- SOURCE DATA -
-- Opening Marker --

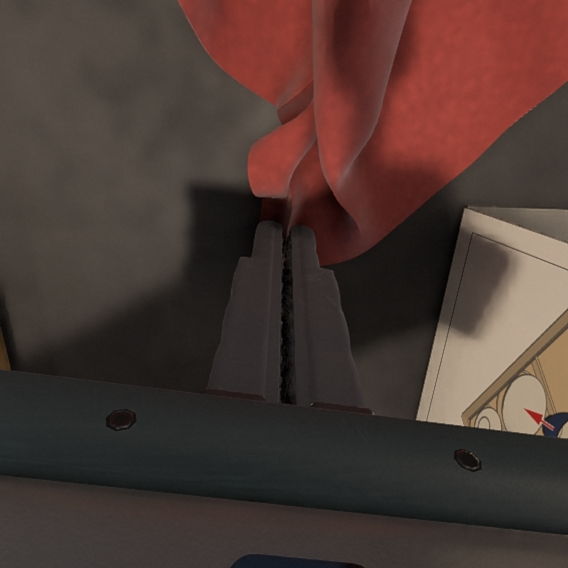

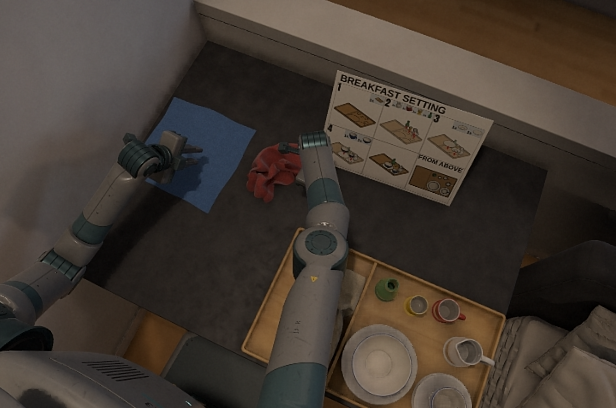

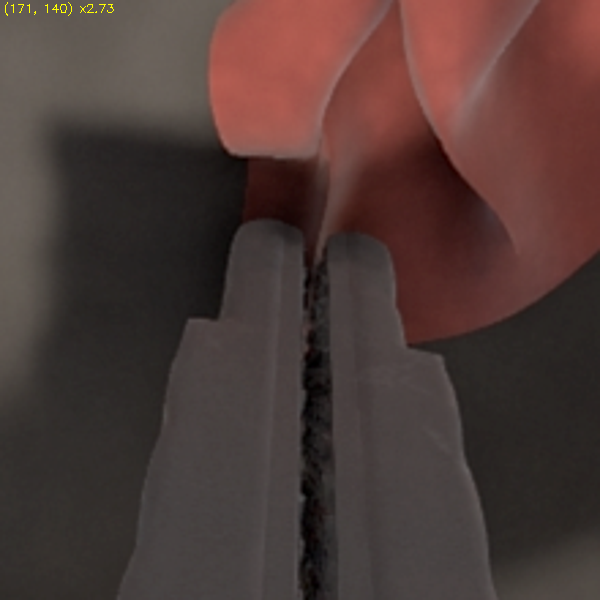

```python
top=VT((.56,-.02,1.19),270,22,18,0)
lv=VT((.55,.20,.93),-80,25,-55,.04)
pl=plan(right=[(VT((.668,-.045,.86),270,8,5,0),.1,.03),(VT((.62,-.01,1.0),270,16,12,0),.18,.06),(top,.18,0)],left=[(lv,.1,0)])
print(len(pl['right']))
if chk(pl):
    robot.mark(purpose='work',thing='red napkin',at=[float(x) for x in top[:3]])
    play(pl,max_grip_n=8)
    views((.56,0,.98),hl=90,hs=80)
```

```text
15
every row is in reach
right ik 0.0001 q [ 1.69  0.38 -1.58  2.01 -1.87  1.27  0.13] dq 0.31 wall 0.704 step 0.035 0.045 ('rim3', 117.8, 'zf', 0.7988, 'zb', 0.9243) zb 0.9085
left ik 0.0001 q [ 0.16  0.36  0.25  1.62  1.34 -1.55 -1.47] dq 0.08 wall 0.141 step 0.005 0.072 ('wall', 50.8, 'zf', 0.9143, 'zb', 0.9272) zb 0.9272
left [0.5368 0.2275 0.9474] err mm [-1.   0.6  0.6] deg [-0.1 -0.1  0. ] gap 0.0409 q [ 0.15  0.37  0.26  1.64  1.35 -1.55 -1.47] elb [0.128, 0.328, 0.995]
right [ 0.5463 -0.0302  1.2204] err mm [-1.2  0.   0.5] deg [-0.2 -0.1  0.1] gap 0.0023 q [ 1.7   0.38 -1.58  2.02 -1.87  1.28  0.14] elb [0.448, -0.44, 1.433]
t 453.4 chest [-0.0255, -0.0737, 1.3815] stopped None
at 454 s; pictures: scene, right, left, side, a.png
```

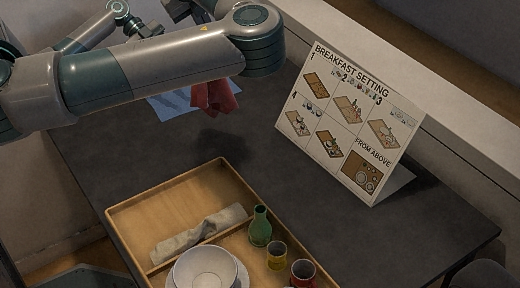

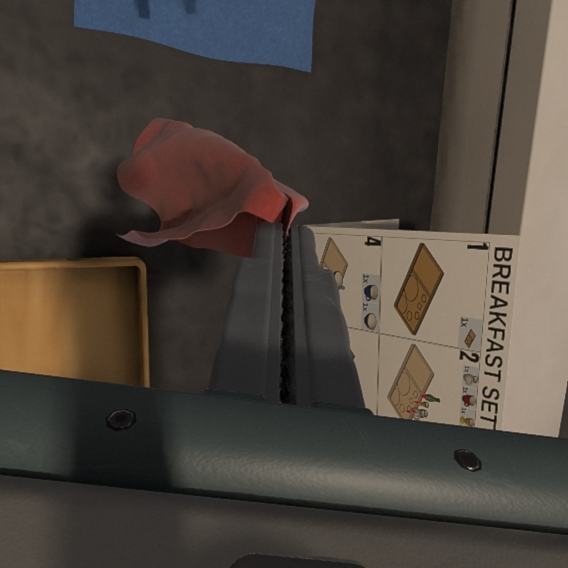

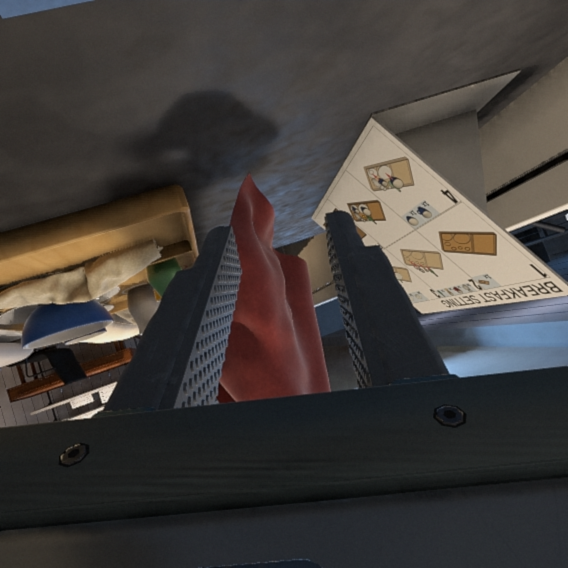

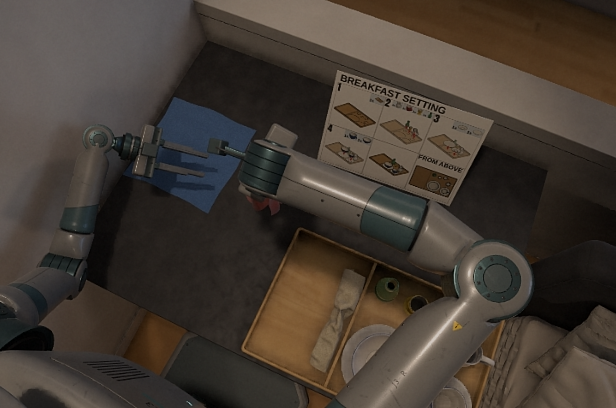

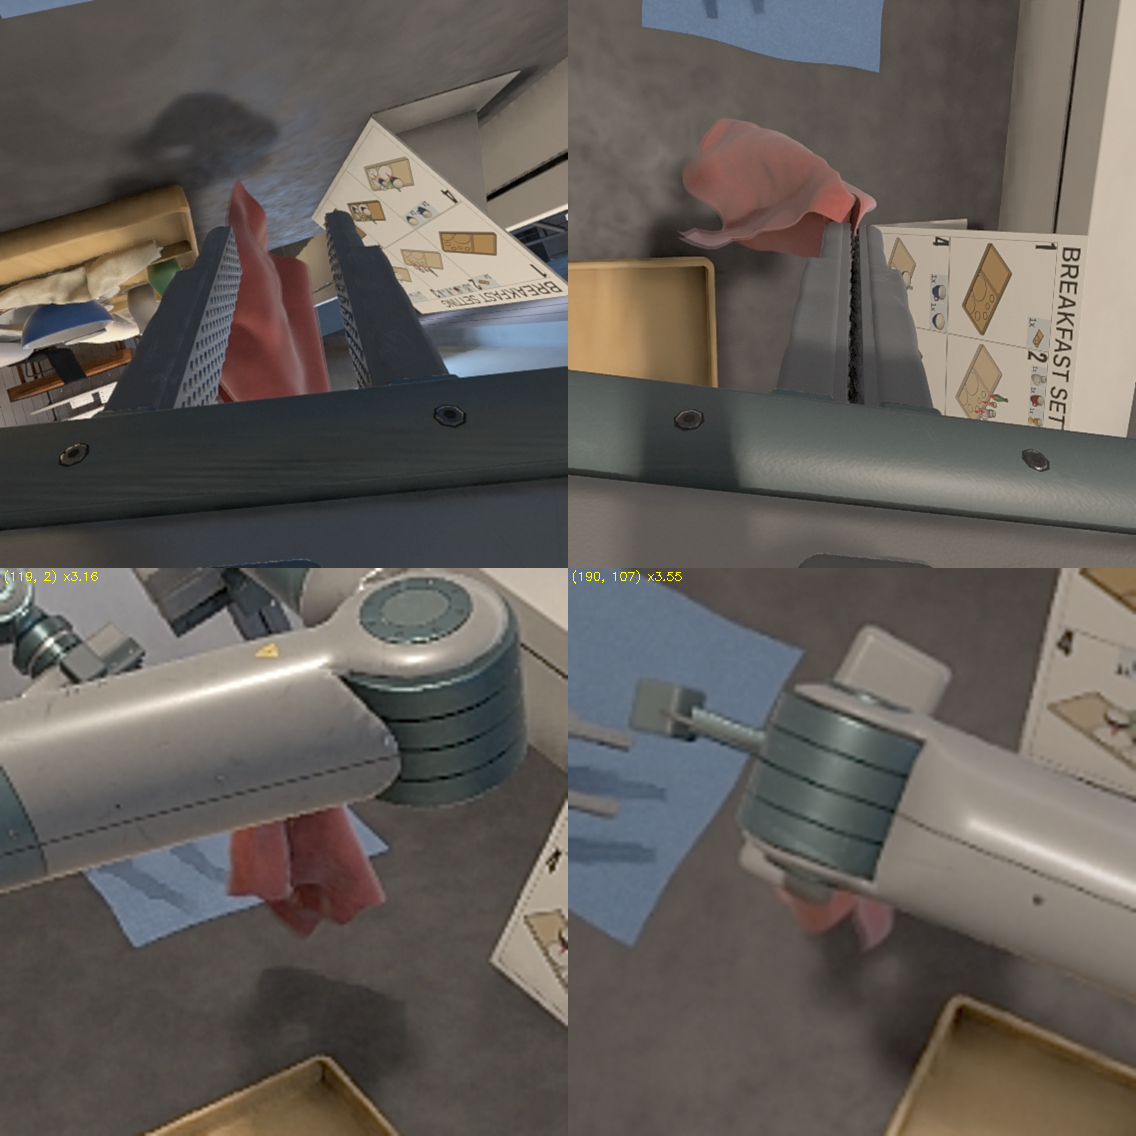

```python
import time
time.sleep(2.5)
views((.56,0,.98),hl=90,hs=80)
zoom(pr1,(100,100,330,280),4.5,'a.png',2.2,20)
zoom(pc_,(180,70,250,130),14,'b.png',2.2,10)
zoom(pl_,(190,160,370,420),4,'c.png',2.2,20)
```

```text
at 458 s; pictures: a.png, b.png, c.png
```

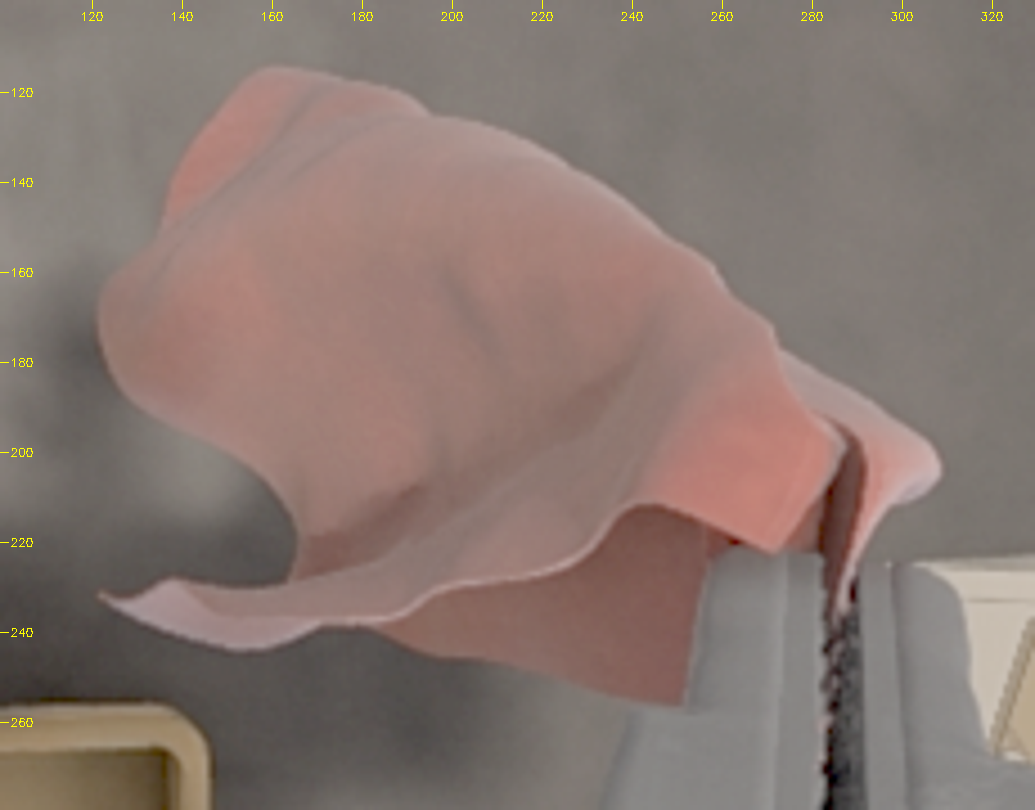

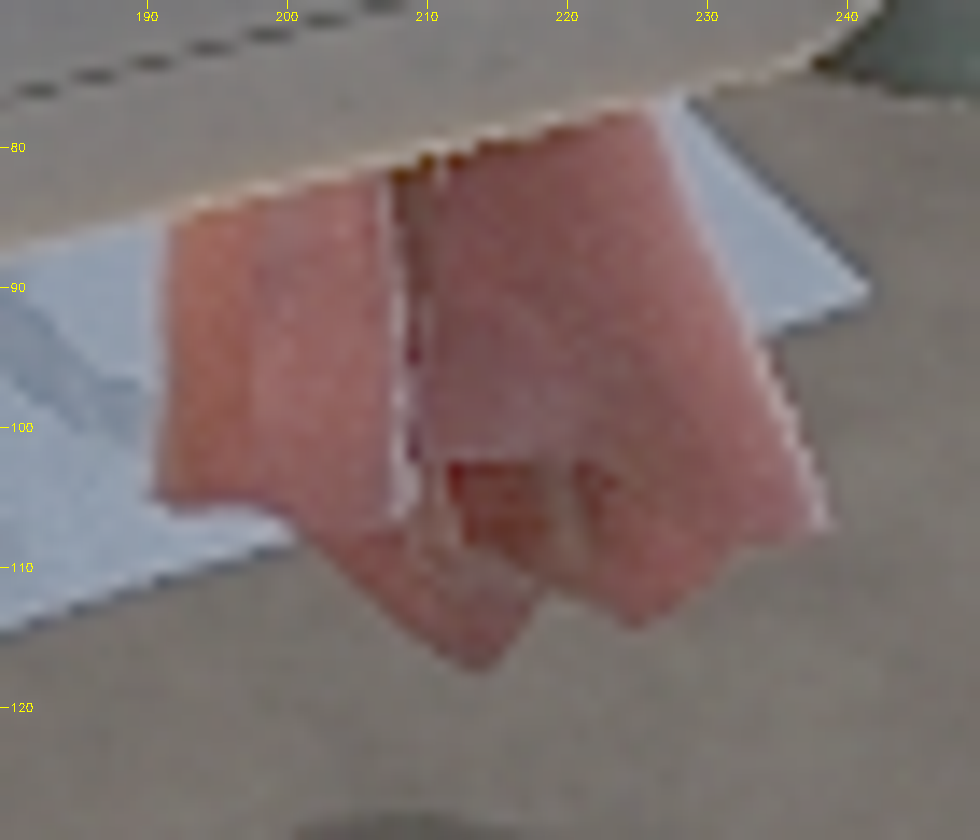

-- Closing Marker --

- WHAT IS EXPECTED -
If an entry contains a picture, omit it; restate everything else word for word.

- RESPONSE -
```python
top=VT((.56,-.02,1.19),270,22,18,0)
lv=VT((.55,.20,.93),-80,25,-55,.04)
pl=plan(right=[(VT((.668,-.045,.86),270,8,5,0),.1,.03),(VT((.62,-.01,1.0),270,16,12,0),.18,.06),(top,.18,0)],left=[(lv,.1,0)])
print(len(pl['right']))
if chk(pl):
    robot.mark(purpose='work',thing='red napkin',at=[float(x) for x in top[:3]])
    play(pl,max_grip_n=8)
    views((.56,0,.98),hl=90,hs=80)
```

```text
15
every row is in reach
right ik 0.0001 q [ 1.69  0.38 -1.58  2.01 -1.87  1.27  0.13] dq 0.31 wall 0.704 step 0.035 0.045 ('rim3', 117.8, 'zf', 0.7988, 'zb', 0.9243) zb 0.9085
left ik 0.0001 q [ 0.16  0.36  0.25  1.62  1.34 -1.55 -1.47] dq 0.08 wall 0.141 step 0.005 0.072 ('wall', 50.8, 'zf', 0.9143, 'zb', 0.9272) zb 0.9272
left [0.5368 0.2275 0.9474] err mm [-1.   0.6  0.6] deg [-0.1 -0.1  0. ] gap 0.0409 q [ 0.15  0.37  0.26  1.64  1.35 -1.55 -1.47] elb [0.128, 0.328, 0.995]
right [ 0.5463 -0.0302  1.2204] err mm [-1.2  0.   0.5] deg [-0.2 -0.1  0.1] gap 0.0023 q [ 1.7   0.38 -1.58  2.02 -1.87  1.28  0.14] elb [0.448, -0.44, 1.433]
t 453.4 chest [-0.0255, -0.0737, 1.3815] stopped None
at 454 s; pictures: scene, right, left, side, a.png
```






```python
import time
time.sleep(2.5)
views((.56,0,.98),hl=90,hs=80)
zoom(pr1,(100,100,330,280),4.5,'a.png',2.2,20)
zoom(pc_,(180,70,250,130),14,'b.png',2.2,10)
zoom(pl_,(190,160,370,420),4,'c.png',2.2,20)
```

```text
at 458 s; pictures: a.png, b.png, c.png
```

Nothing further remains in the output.